We want to reinforce how current the Coca‑Cola bottle still is today with both young people and people who have known the brand for many years. When the bottle originally launched 100 years ago, it was purposefully disruptive and an inspirational piece of design at the time… enabling Coca‑Cola to stand out from the competition. So there was a clear commercial mindset driving it. But over time, the bottle and more importantly the brand it represented became inspiring to others because people connected to it on an emotional level. Coca‑Cola as a beverage has stayed relevant largely because of its delicious taste – and the brand continues to resonate thanks to its rich visual iconography like the Coke logo and its signature Coke red colour – but the contour-shaped Coke bottle is something you can recognise simply by touch and feel. It perfectly combines form and function and is arguably one of the most successful commercial designs of all time.
How did the artists you reached out to respond?

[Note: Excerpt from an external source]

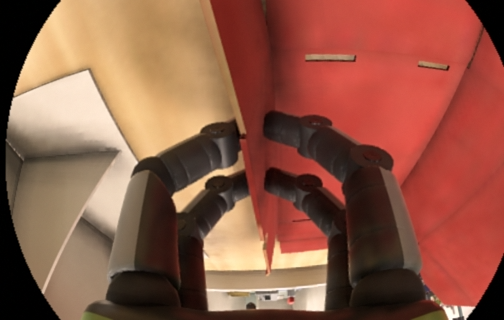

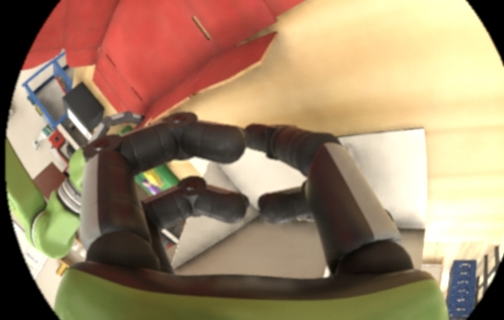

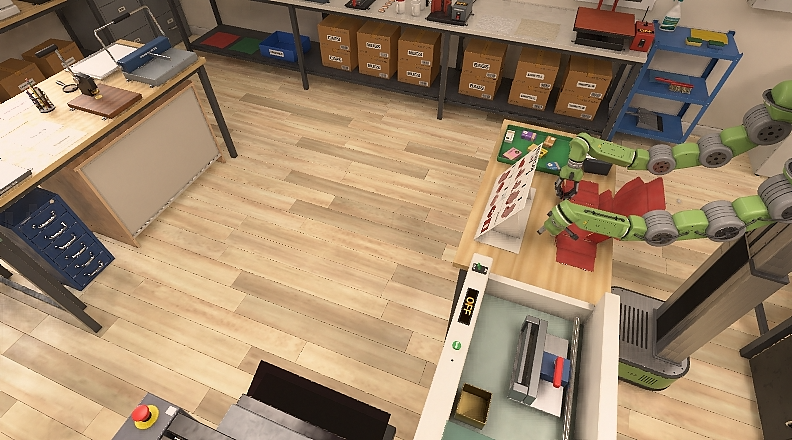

The design community embraced the challenge in a way we didn’t expect. At first we were a bit concerned because we were asking professionals to engage in a project that was not initially a commercial assignment. But we live in a world where collaboration is key. We approached individuals who could recognise the creative potential of the Coke bottle and be inspired to use it to create a unique piece of art. We invited designers for their love of design and their own personal connection to the brand. The artists we heard back from range in age from early-20s to late-70s who are separated by two generations yet share a passion for the Coke bottle. When the work started to come in and we were able to hang these pieces and see them side by side, the breadth and diversity literally blew us away.
Will the project extend beyond the Coke Bottle 100 campaign?
Absolutely. The limited-edition posters in the exhibition are not the end of the line. And the fact that there are a finite number of gallery spots and pages in the book doesn’t mean we’re finished. We see the potential for hundreds and hundreds of pieces, and this work will hopefully inspire future packaging, equipment, licensing opportunities and more. Like the Coke bottle itself, the creative idea can recycle itself again and again in new areas and with new designers with their individual styles. For example, the famous “Lady in Red” poster from the Coke Archives inspired an amazing reinterpretation from one of our designers. And that interpretation is now inspiring our industrial design and innovation teams we hope to be able to talk about soon. This project has neither a deadline nor a cap.